What’s wild is I wrote that prayer after a White person - someone I would have called a friend at the time - dropped the N-word in a casual conversation. Y’all, I’m one generation removed from sharecropping. That word is traumatic AF.
When my grandfather was 7, he & his dad escaped from their SC sharecropping farm in the middle of the night. They ran away to FL. In the 1900s, y’all, they had to escape under the cover of darkness!
These are the stories I’ve grown up with my whole life. I was hella triggered when that person used the N-word, a word that I NEVER say in full. And what did I do with that rage? Did I seek vengeance? Did I put the person on blast and try to ruin their rep?

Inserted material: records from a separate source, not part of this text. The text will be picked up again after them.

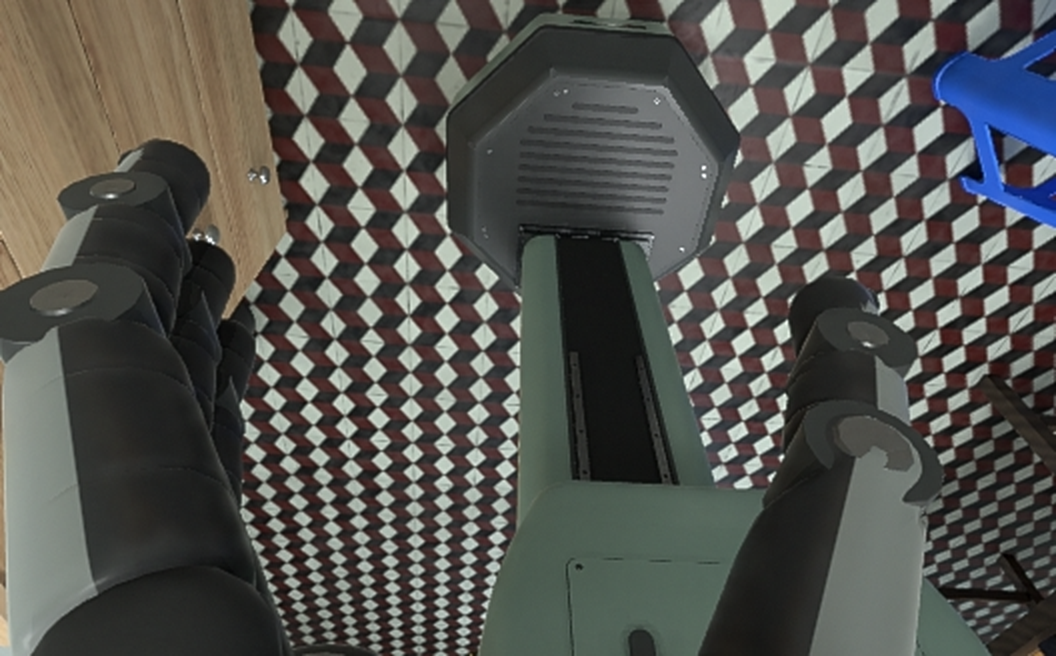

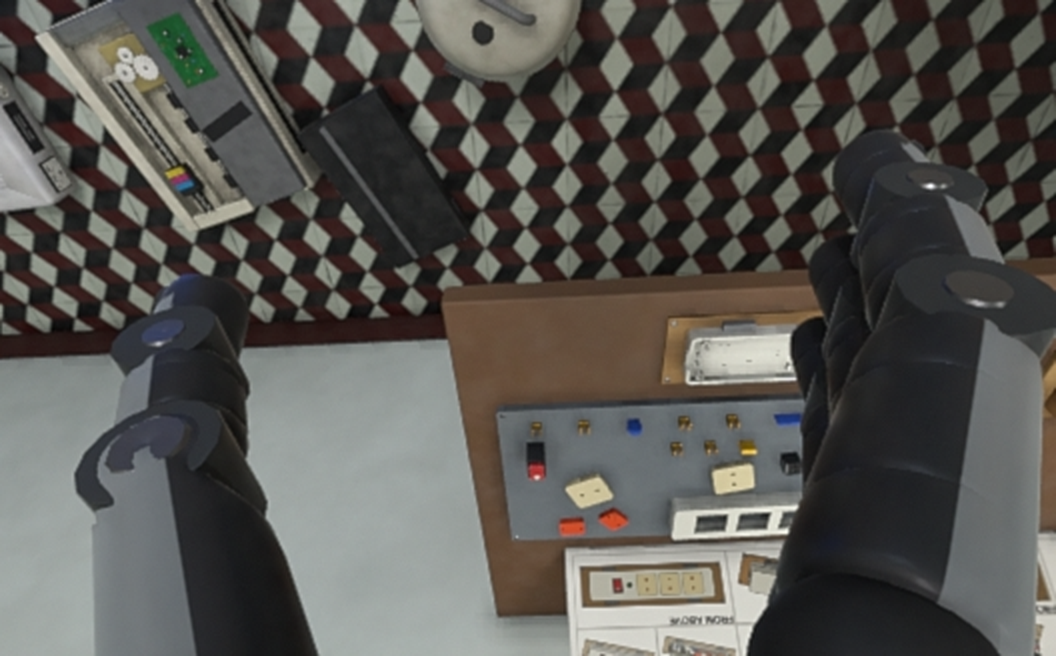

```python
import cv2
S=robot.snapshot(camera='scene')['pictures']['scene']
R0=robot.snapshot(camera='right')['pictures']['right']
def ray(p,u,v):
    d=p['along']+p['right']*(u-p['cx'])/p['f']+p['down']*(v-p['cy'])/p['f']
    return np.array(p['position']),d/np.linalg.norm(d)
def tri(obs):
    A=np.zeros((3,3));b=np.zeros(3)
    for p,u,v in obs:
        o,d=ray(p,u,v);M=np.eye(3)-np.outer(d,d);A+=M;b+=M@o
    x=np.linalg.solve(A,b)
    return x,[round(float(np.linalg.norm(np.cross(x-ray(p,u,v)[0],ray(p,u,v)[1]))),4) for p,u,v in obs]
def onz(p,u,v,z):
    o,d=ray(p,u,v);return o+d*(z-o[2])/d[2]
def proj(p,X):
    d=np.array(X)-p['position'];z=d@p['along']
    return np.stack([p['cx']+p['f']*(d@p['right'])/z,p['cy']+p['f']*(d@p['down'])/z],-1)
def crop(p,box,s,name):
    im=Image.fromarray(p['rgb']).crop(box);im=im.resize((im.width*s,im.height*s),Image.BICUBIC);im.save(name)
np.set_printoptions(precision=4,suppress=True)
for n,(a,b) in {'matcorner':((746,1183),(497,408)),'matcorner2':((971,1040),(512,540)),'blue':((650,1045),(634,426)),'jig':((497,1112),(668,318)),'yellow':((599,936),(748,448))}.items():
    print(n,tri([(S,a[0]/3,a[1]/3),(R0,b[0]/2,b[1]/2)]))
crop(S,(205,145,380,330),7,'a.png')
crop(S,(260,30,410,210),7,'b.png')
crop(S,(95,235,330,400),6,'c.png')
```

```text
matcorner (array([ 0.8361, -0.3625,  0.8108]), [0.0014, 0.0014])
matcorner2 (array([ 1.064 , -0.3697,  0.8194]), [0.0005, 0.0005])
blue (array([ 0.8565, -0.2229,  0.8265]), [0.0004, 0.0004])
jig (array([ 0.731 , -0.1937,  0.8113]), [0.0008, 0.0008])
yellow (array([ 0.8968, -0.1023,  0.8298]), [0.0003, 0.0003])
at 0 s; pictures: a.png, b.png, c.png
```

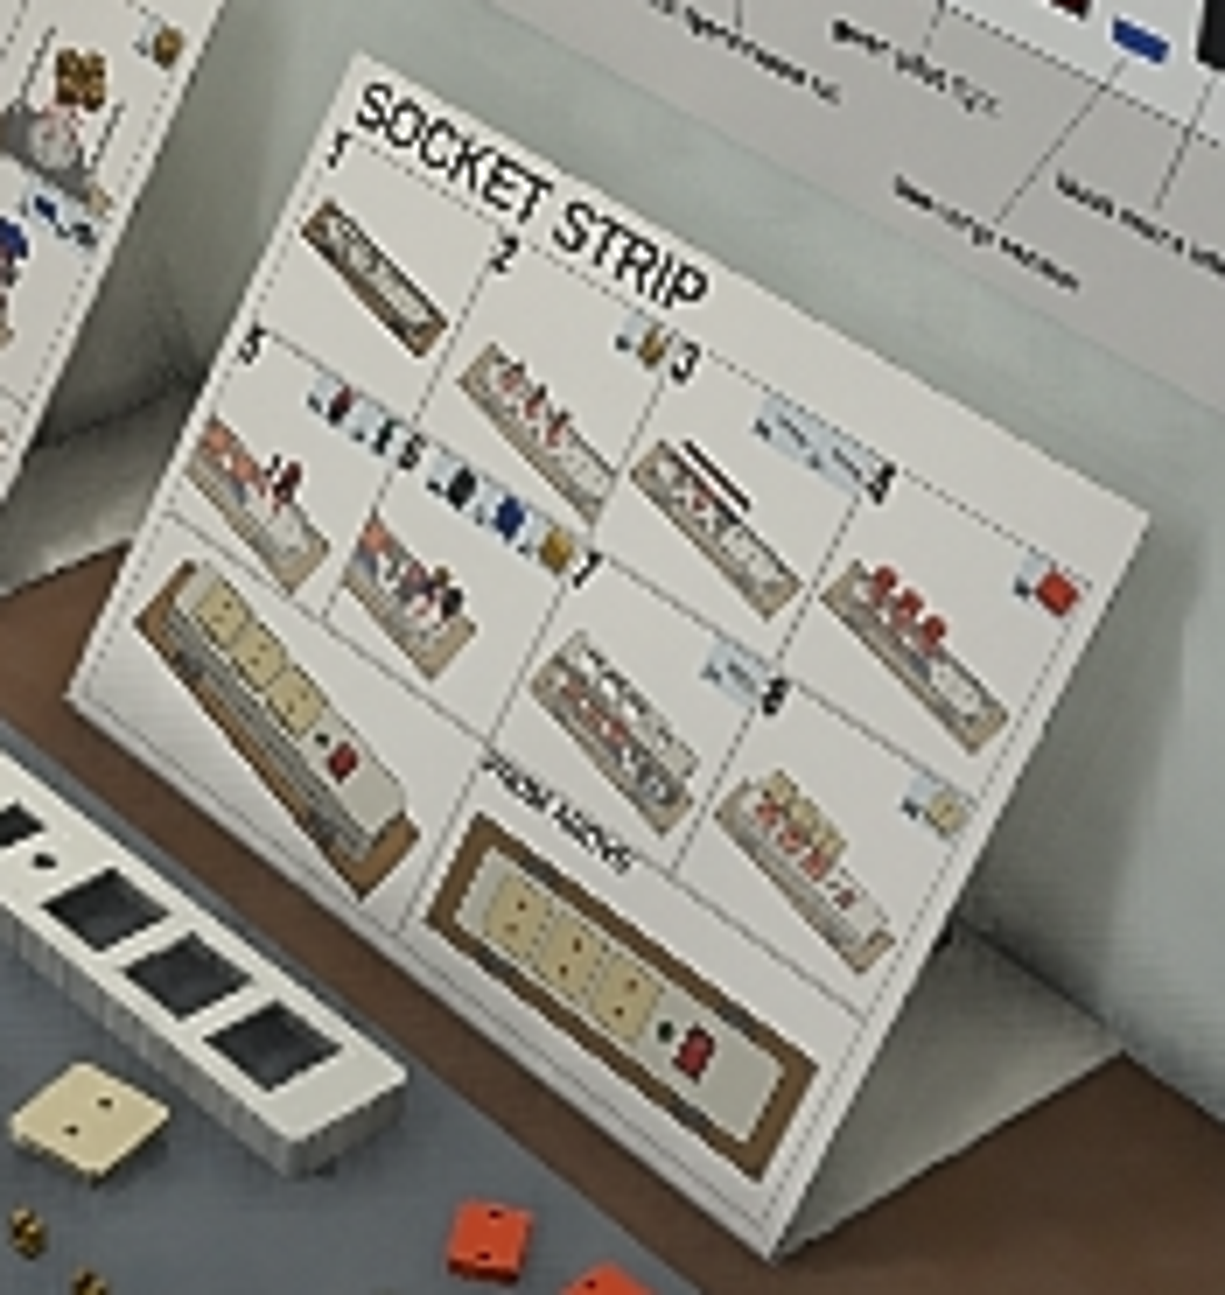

I took my rage to God in prayer. I owned it. I was truthful to God about what I was struggling with. And I prayed for God not to let anger and hatred overwhelm me.
I prayed to be true to the biblical mandate for peace, justice, & reconciliation even though I don’t think it’s possible.
In all truth, my family and my personal experiences have given me millions of reasons to hate White people. The hatred would be justified. I could even find biblical precedent for it.
But dammit if God hasn’t given me a different spirit, one that insists on looking for goodness and possibility, one that holds anger and hope together.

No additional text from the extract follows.